The large dark brown bear with the tan V on her chest and
the many cubs she has born are followed like a soap opera
in the columns of the local papers.
And the teenage bear has even starred on the silver screen
when the BBC used her for their documentary In the Company
of Bears.
Perhaps that is why an idea under discussion by the Get
Bear Smart Society of Whistler to put Jeanie on birth control
is raising so many eyebrows.
"I don't think the risk is that great and I think
it may save her life in the long-term," said the society's
executive director, Sylvia Dolson.
The birth control, known as immunosterilization, is given
by injection and lasts between one and five years. If administered
it would be the first time in Canada it has been used on
a wild bear.
Dolson said it is being considered for Jeanie because whenever
she has cubs she comes into town in the fall to forage in
garbage and gets herself and her cubs into trouble.
The reasons she ventures into the resort are varied. It
can be lack of food on the mountain, competition from other
bears, and competition for her grazing area from human activity.
Last year during bear season it wasn't unusual for conservation
officers to get 20 to 30 calls a day about bears, and they
destroyed 13 conflict bears. Numbers that high hadn't been
seen since the 1990s.
This is not an end Dolson wants for Jeanie or her cubs,
or for any bear for that matter.
"She is only getting into trouble when she has cubs
and other times she stays on (Whistler) Mountain, so perhaps
this would work to keep her out of conflict," said
Dolson.
"This would be an experiment on one individual bear
based on a known conflict history of that individual. I
want to make clear that it is not something we are thinking
of on a population level to control conflict. It is a one-off
experiment."
Dolson has brought the idea to the B.C. Ministry of the
Environment through a bear-working group. Ministry spokeswoman
Kate Thompson said: "It is an experimental vaccine
and we don't have enough information on it in its use on
bears so we wouldn't be able to endorse its use.
"But we are certainly going to be interested to see
what develops with the research in other jurisdictions."
But local bear expert Michael Allen who has followed Jeanie
- named after his Scottish grandmother - since he came to
Whistler 15 years ago is fiercely opposed to the idea of
giving her birth control and sees it as a "cop-out"
by the municipality so it doesn't have to deal with the
issue of garbage.
"We are not dealing with the root of the problem,
garbage, and I am losing patience with the system,"
said Allen who has been studying black bears for 23 years.

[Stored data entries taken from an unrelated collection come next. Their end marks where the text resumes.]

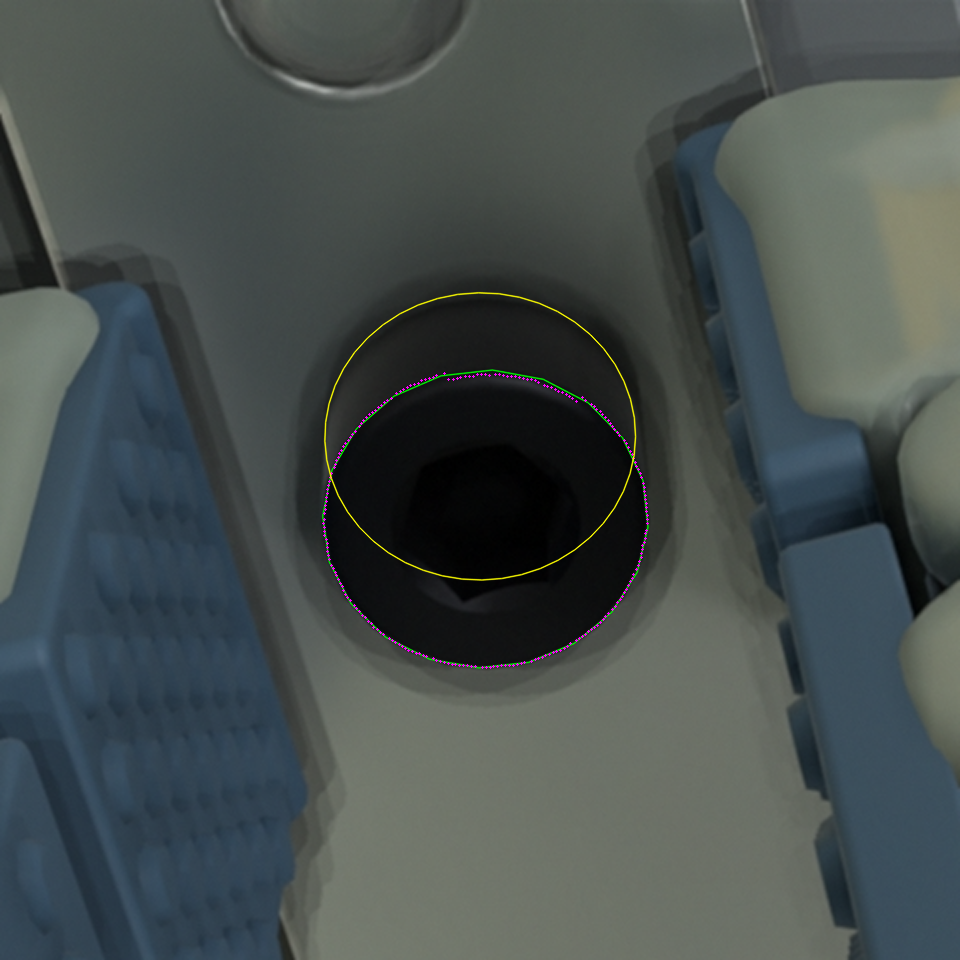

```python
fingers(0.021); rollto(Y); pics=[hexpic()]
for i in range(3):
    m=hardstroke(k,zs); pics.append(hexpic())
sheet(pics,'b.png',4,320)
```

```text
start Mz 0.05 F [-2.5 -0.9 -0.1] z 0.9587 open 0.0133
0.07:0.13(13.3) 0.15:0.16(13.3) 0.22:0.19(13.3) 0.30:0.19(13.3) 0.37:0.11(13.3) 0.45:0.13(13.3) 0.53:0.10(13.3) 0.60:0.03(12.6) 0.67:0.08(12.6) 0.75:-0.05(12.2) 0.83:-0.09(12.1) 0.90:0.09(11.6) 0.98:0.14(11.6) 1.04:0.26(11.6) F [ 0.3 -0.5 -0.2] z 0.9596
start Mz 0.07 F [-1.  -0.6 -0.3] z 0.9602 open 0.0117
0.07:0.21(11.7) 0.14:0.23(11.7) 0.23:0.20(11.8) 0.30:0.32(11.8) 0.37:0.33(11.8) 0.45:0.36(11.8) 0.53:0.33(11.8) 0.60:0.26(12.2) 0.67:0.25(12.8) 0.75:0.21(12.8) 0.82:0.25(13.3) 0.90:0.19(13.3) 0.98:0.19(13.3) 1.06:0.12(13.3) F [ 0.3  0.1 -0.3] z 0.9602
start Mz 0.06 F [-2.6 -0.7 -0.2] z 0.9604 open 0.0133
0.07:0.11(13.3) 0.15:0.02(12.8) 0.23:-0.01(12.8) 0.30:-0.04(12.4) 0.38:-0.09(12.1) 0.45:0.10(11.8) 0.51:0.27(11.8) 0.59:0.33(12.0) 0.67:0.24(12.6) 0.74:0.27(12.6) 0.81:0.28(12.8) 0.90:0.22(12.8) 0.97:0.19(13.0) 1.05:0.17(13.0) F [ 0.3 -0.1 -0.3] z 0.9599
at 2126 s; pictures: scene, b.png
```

"There is no way I will ever support manipulating
bear behaviours. We fully know what the problem is and we
are knowingly not addressing it.
"Are we saying, 'Welcome to Whistler where we manipulate
our bears so they are not a problem.' That is ridiculous."

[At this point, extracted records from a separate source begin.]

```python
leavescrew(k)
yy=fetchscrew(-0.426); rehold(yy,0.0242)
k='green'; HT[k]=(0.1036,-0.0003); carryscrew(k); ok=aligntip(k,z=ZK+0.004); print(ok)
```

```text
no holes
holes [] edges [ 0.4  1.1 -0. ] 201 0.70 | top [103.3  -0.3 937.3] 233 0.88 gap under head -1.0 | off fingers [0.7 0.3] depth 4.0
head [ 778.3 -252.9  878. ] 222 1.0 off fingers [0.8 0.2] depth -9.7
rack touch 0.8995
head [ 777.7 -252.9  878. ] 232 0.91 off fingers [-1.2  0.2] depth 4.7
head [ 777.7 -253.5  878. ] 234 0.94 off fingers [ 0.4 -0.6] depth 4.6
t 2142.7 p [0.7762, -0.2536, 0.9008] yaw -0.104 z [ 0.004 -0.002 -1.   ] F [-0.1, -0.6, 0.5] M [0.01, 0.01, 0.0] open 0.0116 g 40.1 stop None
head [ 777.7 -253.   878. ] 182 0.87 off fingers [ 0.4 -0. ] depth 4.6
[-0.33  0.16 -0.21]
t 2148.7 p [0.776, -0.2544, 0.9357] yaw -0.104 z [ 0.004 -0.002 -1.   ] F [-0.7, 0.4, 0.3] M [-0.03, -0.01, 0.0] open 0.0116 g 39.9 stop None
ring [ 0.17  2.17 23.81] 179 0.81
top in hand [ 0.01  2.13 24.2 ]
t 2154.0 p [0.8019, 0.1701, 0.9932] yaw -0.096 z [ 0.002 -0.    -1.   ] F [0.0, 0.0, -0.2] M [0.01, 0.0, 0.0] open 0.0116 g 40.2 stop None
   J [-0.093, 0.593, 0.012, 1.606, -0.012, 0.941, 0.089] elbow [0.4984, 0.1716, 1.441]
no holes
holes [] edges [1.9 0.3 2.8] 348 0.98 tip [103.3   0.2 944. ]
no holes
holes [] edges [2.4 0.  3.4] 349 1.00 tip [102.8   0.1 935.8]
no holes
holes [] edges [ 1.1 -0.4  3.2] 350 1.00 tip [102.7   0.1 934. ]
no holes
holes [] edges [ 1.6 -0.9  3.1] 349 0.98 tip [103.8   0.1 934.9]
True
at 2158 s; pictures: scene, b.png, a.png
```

Allen believes Whistler owes it to Jeanie to come up with
another solution to manage her behaviour. After all, said
Allen, she has been showing the community for 14 years what
expansion on the mountain - a bigger mountain bike park
and new Olympic runs - and growth in the valley bottom is
doing to bears.
"Jeanie is an incredible source of information about
how a mother bear lives in a dynamic landscape with people,"
said Allen, adding that she has had nine cubs from five
litters.
"She is showing us how she had changed throughout
the years in response to us changing her environment, so
to start changing her biology is almost criminal."

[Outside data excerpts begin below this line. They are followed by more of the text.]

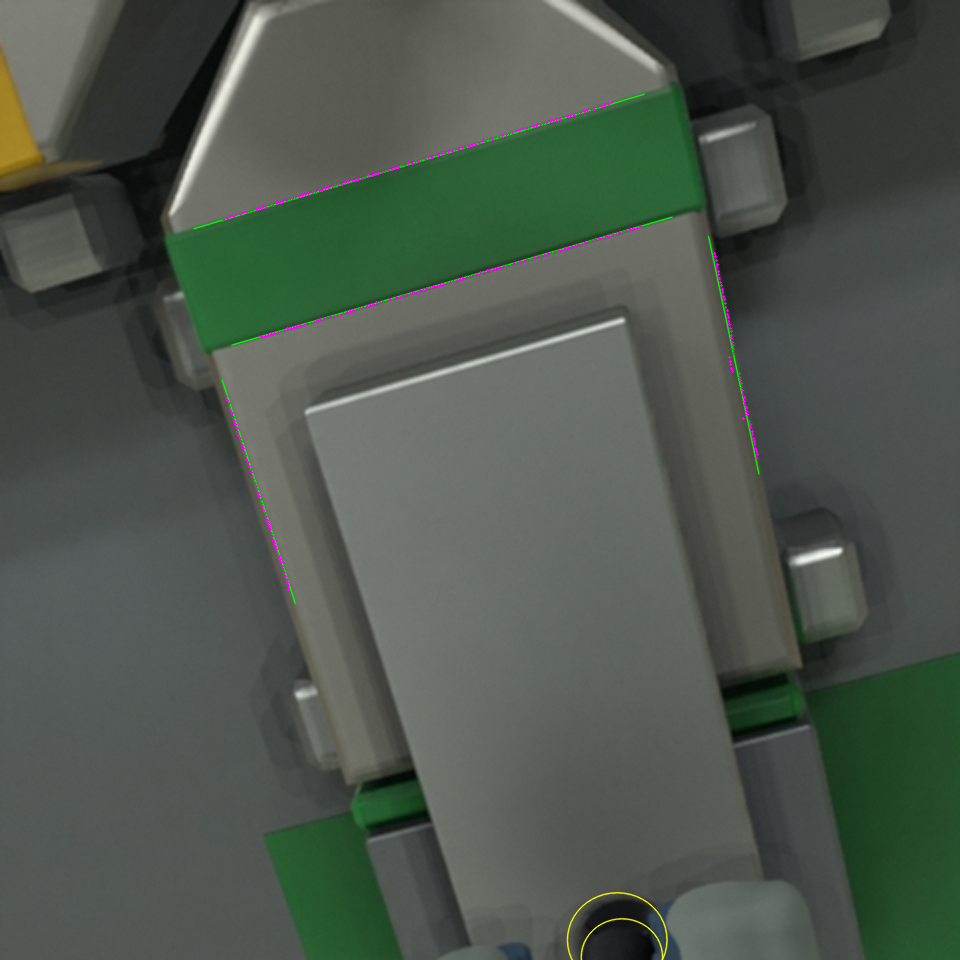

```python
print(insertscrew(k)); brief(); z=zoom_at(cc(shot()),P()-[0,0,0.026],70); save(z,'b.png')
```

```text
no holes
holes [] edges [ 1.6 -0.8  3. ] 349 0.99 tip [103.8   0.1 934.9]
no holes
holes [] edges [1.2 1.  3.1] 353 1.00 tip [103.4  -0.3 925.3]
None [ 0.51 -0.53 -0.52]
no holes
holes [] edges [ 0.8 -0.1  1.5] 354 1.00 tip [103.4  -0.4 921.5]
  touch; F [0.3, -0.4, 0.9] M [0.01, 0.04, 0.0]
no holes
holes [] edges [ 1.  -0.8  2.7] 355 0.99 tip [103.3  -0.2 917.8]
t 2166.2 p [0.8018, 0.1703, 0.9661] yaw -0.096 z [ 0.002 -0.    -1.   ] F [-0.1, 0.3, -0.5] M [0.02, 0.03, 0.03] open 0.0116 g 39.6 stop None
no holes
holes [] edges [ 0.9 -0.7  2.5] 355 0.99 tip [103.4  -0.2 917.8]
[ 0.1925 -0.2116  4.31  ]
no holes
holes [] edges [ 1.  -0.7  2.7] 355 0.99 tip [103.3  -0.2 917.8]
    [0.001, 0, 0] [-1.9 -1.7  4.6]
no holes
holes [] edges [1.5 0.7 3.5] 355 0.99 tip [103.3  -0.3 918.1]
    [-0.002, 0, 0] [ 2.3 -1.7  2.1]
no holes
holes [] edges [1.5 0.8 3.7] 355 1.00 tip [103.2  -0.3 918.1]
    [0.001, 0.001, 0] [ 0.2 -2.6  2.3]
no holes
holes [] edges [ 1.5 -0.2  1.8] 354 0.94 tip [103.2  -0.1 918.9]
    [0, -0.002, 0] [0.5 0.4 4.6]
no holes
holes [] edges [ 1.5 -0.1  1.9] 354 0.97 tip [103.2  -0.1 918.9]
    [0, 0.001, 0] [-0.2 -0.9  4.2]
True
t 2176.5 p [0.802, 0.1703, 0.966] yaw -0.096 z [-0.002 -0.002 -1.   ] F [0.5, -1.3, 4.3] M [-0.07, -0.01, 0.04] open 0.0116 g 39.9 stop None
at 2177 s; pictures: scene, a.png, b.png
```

Dolson agrees that the municipality needs to do more to
address its management of garbage. The society is auditing
private garbage disposal in town and conducting a landscape
audit with a view to getting rid of any plants that might
attract bears down into the valley. Businesses or strata's
not disposing of garbage securely are being reported on
and followed up on said Dolson.
"The garbage is the number one problem without any
doubt whatsoever," she said.
"We allow that it is very difficult to change people's
behaviour and that no matter how hard we try there will
always be some amount of garbage or some other attractants
available to bears."
Through the bear working group the society is working with
the municipality on the garbage issue.
The bottom line is if Whistler wants to start trying to
address garbage in the neighbourhoods more money must be
spent. That's a challenging issue for a council in a cash
crunch.
Dolson would like to see a portable garbage container move
on a schedule from neighbourhood to neighbourhood as a pilot
project this summer and fall to see if that can impact the
number of bear problems in subdivisions.
But while Whistler Mayor Ken Melamed said council takes
the bear issue very seriously local government cannot take
responsibility for everyone's behaviour.
"We have a bear-proof collection system but it is
all of the activity that happens outside of the system that
is a failure and that really lands on the shoulders of personal
behaviour," he said.
"And I don't know that we can ever 100 per cent eliminate
that because people are going to eat food that bears like,
they are going to leave doors open in the summer, and they
are going to barbecue.
"Bears are very, very clever - that much we know
"
WHAT DO YOU THINK? E-mail edit@piquenewsmagazine.com.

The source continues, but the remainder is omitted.